How Countries Around the World Handle Infertility

For those who want to become parents, there is nothing quite as devastating as facing one loss after another. Whether it’s a negative pregnancy test, a miscarriage or in most cases, both, a staggering one in six couples in the United States will experience fertility issues. What’s more disheartening is the high cost of fertility treatments is typically not covered by insurance, leaving those who are already suffering from the burden of coming up with an extreme amount of cash. Just how much? Estimates place a round of in-vitro fertilization between 10 and 12 thousand dollars. But that doesn’t account for the medications required to prepare the woman’s body, which can cost upwards of $2,000. Worst of all, most of the time, multiple IVF rounds are necessary to produce a healthy, successful pregnancy.

Though some companies—notably Facebook and Google—are beginning to include IVF and other fertility treatments as part of their employee benefit packages, most do not. This puts the United States far behind other countries that recognize the all-too-frequent hurdle that so many silently face. Here, a look at what other countries across the world are doing to help their citizens. If you are facing fertility issues, consider sharing this with your manager as a blueprint for how times should—and need—to change.


Even though much of Spanish culture and history is male-dominated and focused, they have been among the leaders in western Europe to normalize infertility.

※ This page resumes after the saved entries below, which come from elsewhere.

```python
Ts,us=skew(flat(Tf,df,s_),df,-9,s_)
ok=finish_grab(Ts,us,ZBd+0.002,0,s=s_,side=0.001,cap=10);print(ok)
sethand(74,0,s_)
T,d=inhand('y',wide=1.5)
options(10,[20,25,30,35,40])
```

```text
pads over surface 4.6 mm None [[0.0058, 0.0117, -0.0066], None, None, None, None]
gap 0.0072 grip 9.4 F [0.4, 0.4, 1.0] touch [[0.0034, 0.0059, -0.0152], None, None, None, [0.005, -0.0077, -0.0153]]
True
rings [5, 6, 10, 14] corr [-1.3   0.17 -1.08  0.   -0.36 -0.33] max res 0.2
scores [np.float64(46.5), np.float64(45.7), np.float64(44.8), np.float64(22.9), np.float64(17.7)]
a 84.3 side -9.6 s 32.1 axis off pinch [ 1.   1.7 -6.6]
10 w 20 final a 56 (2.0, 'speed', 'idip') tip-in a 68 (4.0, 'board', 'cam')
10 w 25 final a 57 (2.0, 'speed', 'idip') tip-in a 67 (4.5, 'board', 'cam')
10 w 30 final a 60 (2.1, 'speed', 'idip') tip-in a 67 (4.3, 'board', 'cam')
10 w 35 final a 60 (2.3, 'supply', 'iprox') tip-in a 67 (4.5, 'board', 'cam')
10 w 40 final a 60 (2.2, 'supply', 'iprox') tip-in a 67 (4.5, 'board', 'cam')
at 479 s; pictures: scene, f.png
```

Unlike many countries, Spain has a plethora of eggs, since organ donation has been encouraged and accepted for generations. Since 2006, all women aged 18 or older have access to reproductive technology—including artificial insemination and in vitro fertilization (IFV). Women up to 50 are accepted by Spanish clinics, and they don’t discriminate against same-sex or single ladies, either. They also have 200 treatment centers—more than any other European country. Compared to the United States, the cost of IVF treatment in Spain is a steal, with the average cost around $7K—a low number compared to America’s $20K. Many neighbors in the EU, like France and England, come here to grow their families.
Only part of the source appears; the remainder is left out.